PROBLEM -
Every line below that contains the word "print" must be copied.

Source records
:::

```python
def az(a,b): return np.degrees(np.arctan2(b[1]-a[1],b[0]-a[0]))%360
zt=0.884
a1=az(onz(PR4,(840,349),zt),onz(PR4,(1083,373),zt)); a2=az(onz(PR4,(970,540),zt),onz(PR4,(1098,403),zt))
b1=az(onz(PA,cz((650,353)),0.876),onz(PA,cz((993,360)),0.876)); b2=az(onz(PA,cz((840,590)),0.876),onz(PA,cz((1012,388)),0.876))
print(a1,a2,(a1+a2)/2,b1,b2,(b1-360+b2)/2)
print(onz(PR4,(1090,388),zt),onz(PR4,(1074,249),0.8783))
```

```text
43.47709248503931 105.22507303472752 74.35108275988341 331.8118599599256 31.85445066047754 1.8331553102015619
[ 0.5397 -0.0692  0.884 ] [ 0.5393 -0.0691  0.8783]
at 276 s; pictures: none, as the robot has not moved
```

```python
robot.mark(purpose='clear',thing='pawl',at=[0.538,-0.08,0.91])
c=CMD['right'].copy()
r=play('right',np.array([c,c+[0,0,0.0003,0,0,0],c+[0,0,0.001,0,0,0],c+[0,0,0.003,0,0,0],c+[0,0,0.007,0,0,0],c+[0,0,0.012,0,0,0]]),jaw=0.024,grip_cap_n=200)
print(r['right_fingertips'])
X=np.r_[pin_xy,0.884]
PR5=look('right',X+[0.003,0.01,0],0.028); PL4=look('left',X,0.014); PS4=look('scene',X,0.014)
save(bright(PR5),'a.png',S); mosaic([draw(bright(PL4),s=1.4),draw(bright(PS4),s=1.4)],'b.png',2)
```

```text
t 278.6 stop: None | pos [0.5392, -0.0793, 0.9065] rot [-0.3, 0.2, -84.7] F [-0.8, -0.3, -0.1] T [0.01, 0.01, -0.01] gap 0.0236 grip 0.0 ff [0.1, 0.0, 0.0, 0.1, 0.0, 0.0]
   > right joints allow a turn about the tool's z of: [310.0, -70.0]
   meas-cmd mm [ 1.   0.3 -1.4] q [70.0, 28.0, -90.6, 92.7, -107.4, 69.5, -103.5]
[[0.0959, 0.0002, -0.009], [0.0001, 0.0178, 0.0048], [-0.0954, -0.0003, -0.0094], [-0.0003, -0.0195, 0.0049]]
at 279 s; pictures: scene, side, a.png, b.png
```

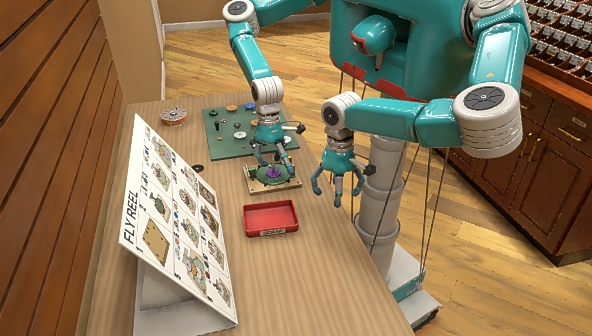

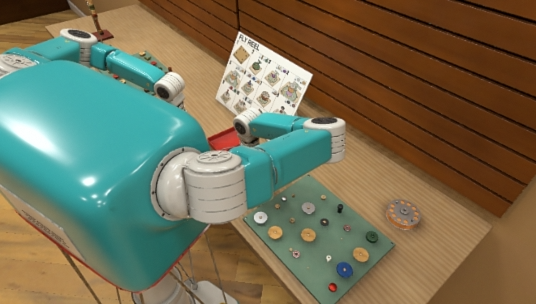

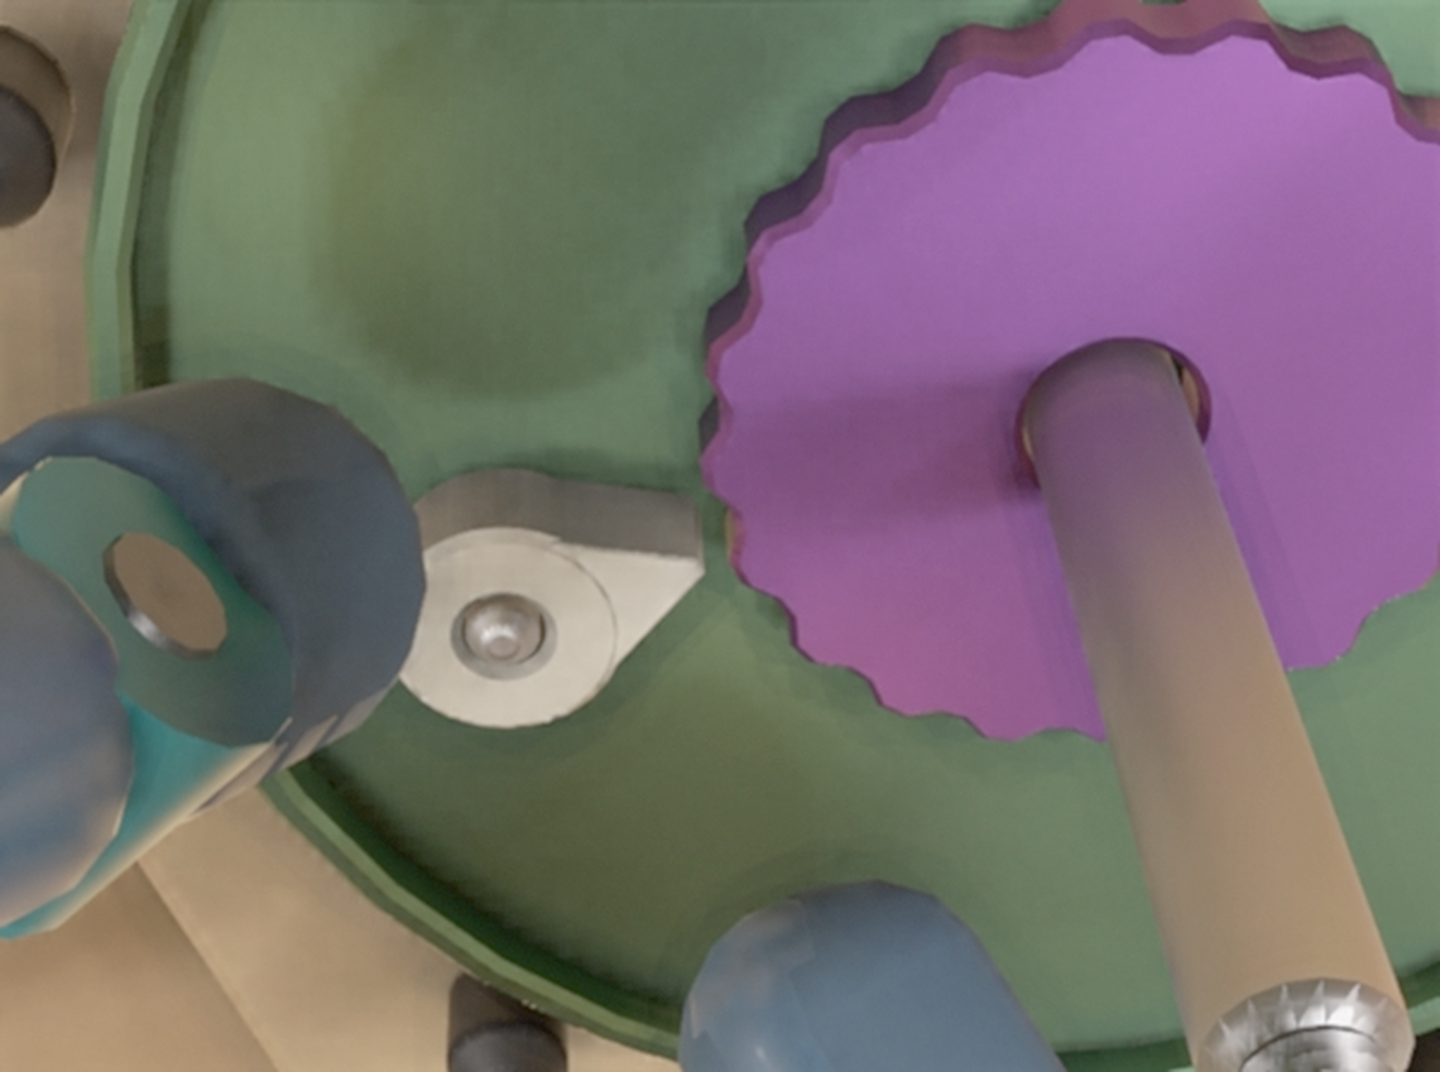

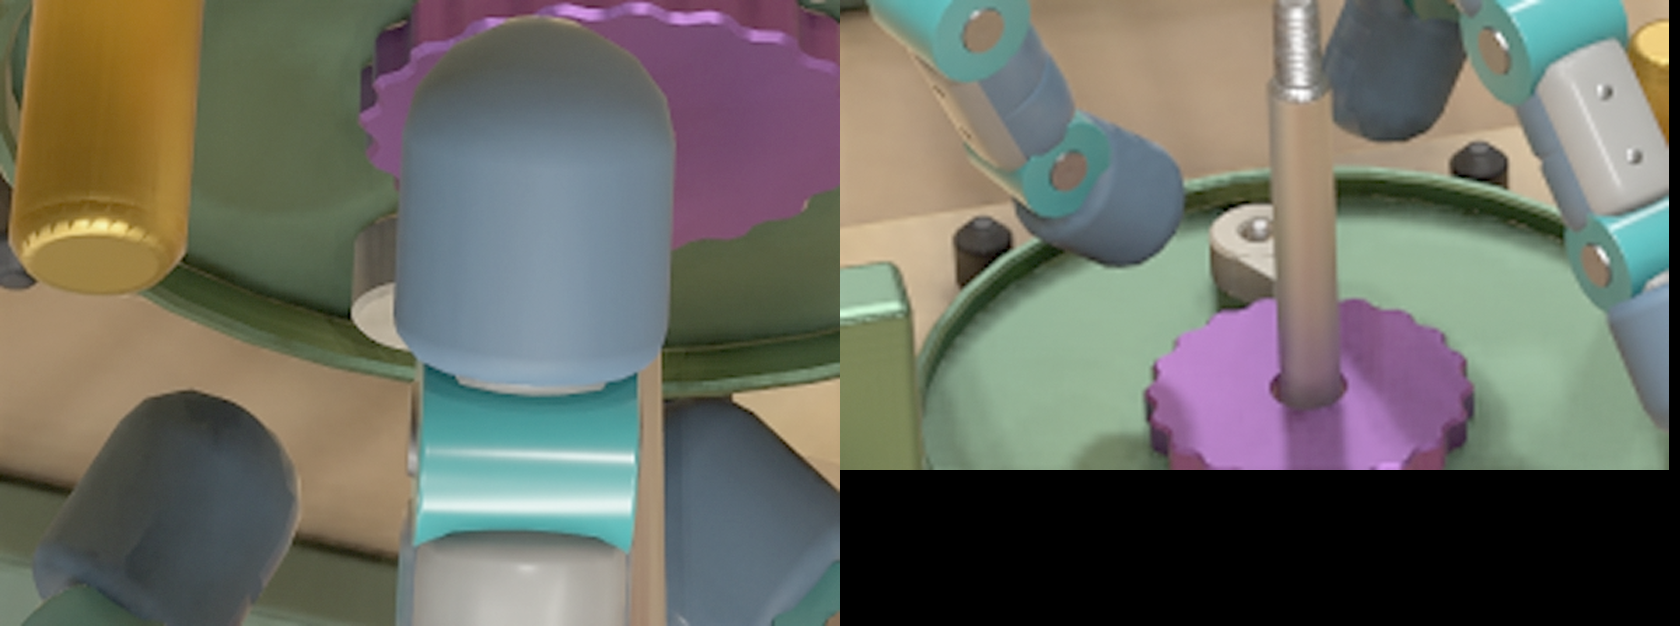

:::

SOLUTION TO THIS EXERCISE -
print(a1,a2,(a1+a2)/2,b1,b2,(b1-360+b2)/2)
print(onz(PR4,(1090,388),zt),onz(PR4,(1074,249),0.8783))
print(r['right_fingertips'])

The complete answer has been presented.